The \nointerlineskip command is ignored. In TeX, it sets \prevdepth dimension to a magic value.

\nolimits

The \nolimits command is valid only in math mode. It describes how indices should be positioned. In the case of \mathop a\limits ^b, the translation is a <mover> element containing a and b, rather than a <msup>. If you forget the \mathop, an error will be signaled by TeX, but Tralics simply ignores the command. There are three flags, \limits, \nolimits and \displaylimits whose meaning is: use always over, use never over, use over in display mode only. More than one prefix can be given, the last one has precedence. A command like \lim has \mathop and \displaylimits flags, while \sin has \mathop and \nolimits flags. It happens that the kernel in <mover> can have a `movablelimits' attribute, case where the effect is the same as \displaylimits; this may confuse Tralics, in the case where the attribute is implicit.
See... (see also here) For details see \mathord.
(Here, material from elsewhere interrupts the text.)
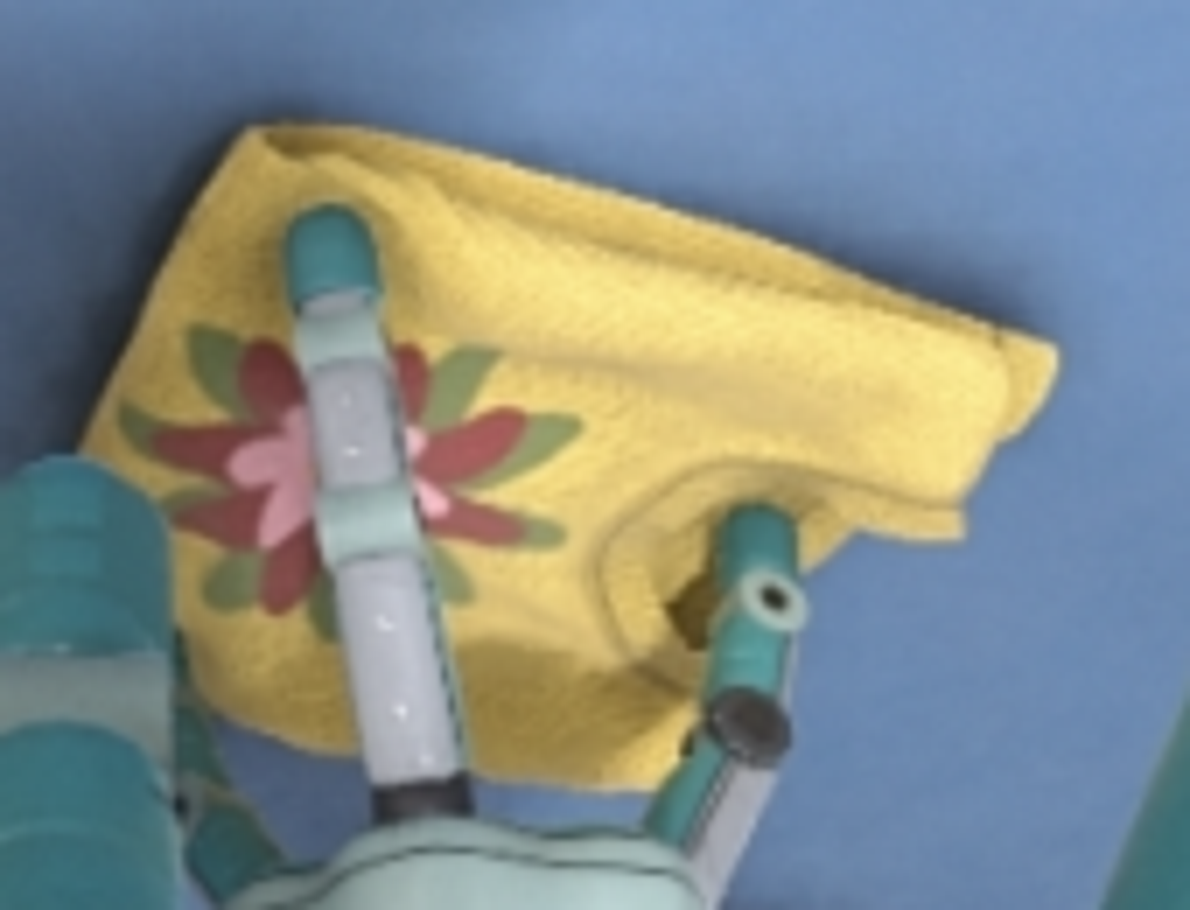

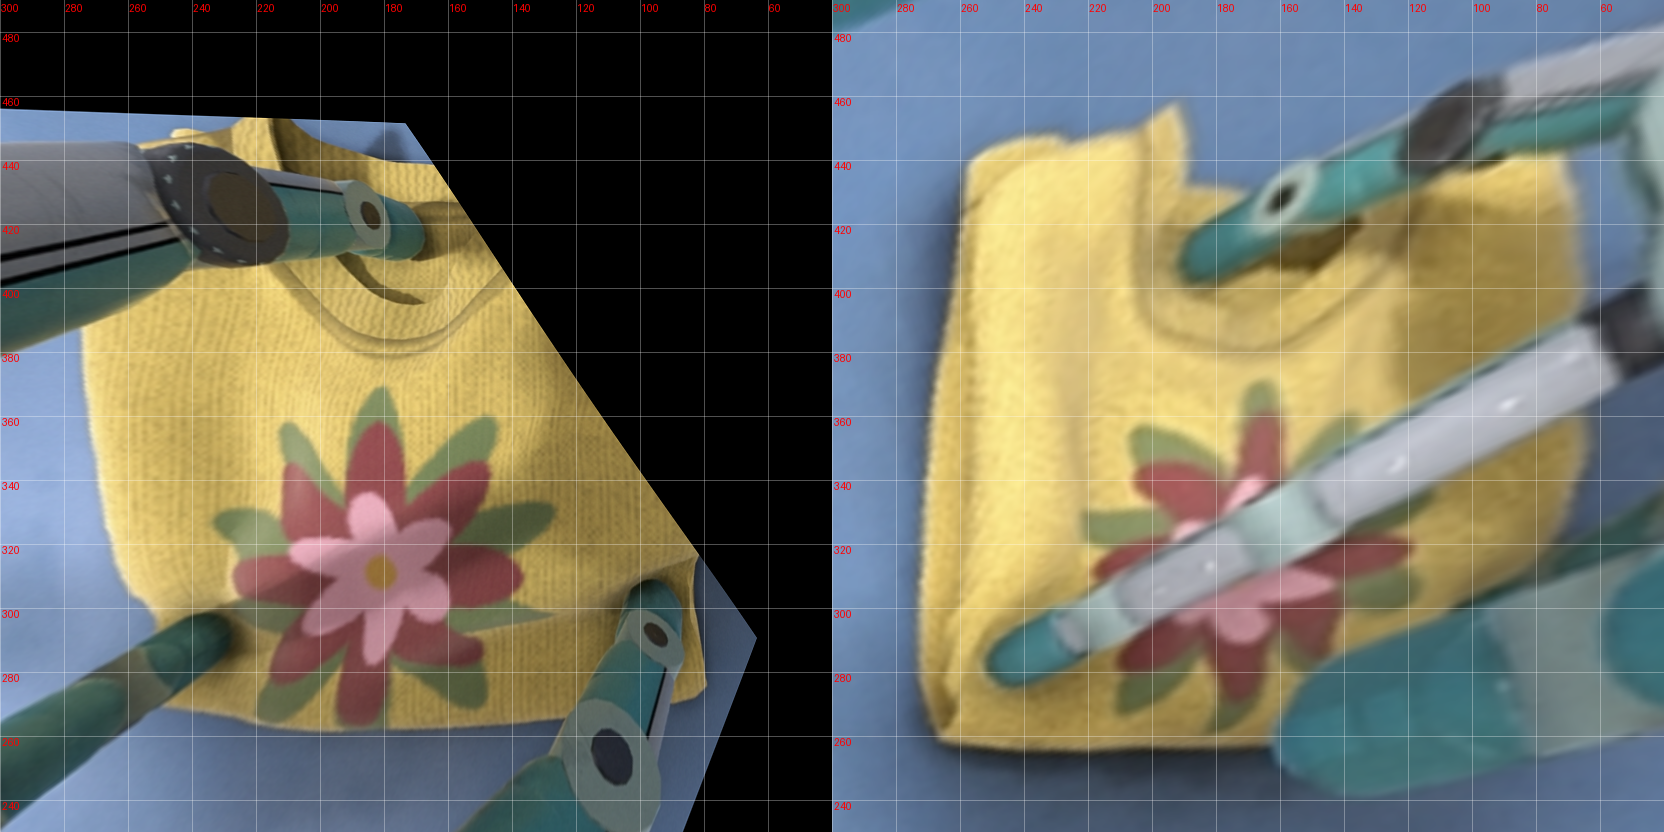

\def\A#1{\mathop a #1_b, \mathop a#1^c, \mathop a#1_b^c}
$\A{} \A\limits \A\nolimits \A\displaylimits $
\[\A{} \A\limits \A\nolimits \A\displaylimits \]
<formula type='inline'>
  <math xmlns='http://www.w3.org/1998/Math/MathML'>
    <mrow>
      <msub><mi>a</mi> <mi>b</mi> </msub>          <mo>,</mo>
      <msup><mi>a</mi> <mi>c</mi> </msup>          <mo>,</mo>
      <msubsup><mi>a</mi> <mi>b</mi> <mi>c</mi></msubsup>
      <munder><mi>a</mi> <mi>b</mi> </munder>      <mo>,</mo>
      <mover><mi>a</mi> <mi>c</mi> </mover>        <mo>,</mo>
      <munderover><mi>a</mi> <mi>b</mi> <mi>c</mi></munderover>
      <msub><mi>a</mi> <mi>b</mi> </msub>          <mo>,</mo>
      <msup><mi>a</mi> <mi>c</mi> </msup>          <mo>,</mo>
      <msubsup><mi>a</mi> <mi>b</mi> <mi>c</mi> </msubsup>
      <msub><mi>a</mi> <mi>b</mi> </msub>          <mo>,</mo>
      <msup><mi>a</mi> <mi>c</mi> </msup>          <mo>,</mo>
      <msubsup><mi>a</mi> <mi>b</mi> <mi>c</mi> </msubsup>
    </mrow>
  </math>
</formula>
<formula type='display'>
  <math mode='display' xmlns='http://www.w3.org/1998/Math/MathML'>
    <mrow> 
      <munder><mi>a</mi> <mi>b</mi> </munder>      <mo>,</mo>
      <mover><mi>a</mi> <mi>c</mi> </mover>        <mo>,</mo>
      <munderover><mi>a</mi> <mi>b</mi> <mi>c</mi> </munderover>
      <munder><mi>a</mi> <mi>b</mi>  </munder>     <mo>,</mo>
      <mover><mi>a</mi> <mi>c</mi> </mover>        <mo>,</mo>
      <munderover><mi>a</mi> <mi>b</mi> <mi>c</mi> </munderover>
      <msub><mi>a</mi> <mi>b</mi> </msub>          <mo>,</mo>
      <msup><mi>a</mi> <mi>c</mi> </msup>          <mo>,</mo>
      <msubsup><mi>a</mi> <mi>b</mi> <mi>c</mi> </msubsup>
      <munder><mi>a</mi> <mi>b</mi> </munder>      <mo>,</mo>
      <mover><mi>a</mi> <mi>c</mi> </mover>        <mo>,</mo>
      <munderover><mi>a</mi> <mi>b</mi> <mi>c</mi> </munderover>
   </mrow>
 </math>
</formula>

\@nomathml (Internal Tralics integer)

The variable \@nomathml controls translation of mathematical formulas. The default value is zero, and a MathML object is constructed. If the variable is positive, all math-commands translate to themselves; for instance the translation of \int_x^{-\infty} becomes \int_x^-\infty. If the argument is negative, the translation depends on whether the argument is -2 or -3 or some other value. Consider the following input:

\def\myvar{\phi}
$\int_{-\infty}^\myvar f(x) dx=\mathrm{O}\,\left(\frac{1}\myvar\right)$
$x_{\mbox{{\scriptsize{H\,{\sc i}}}}}$
\begin{equation}\text{a}=\hbox{b}=\mbox{c}\end{equation}

This is the translation in case \@nomathml=-2. You can notice that translation of simple objects like \phi is an empty element of the same name, and that braces (even implicit ones, for instance the second argument of the fraction) produces a <arg> element.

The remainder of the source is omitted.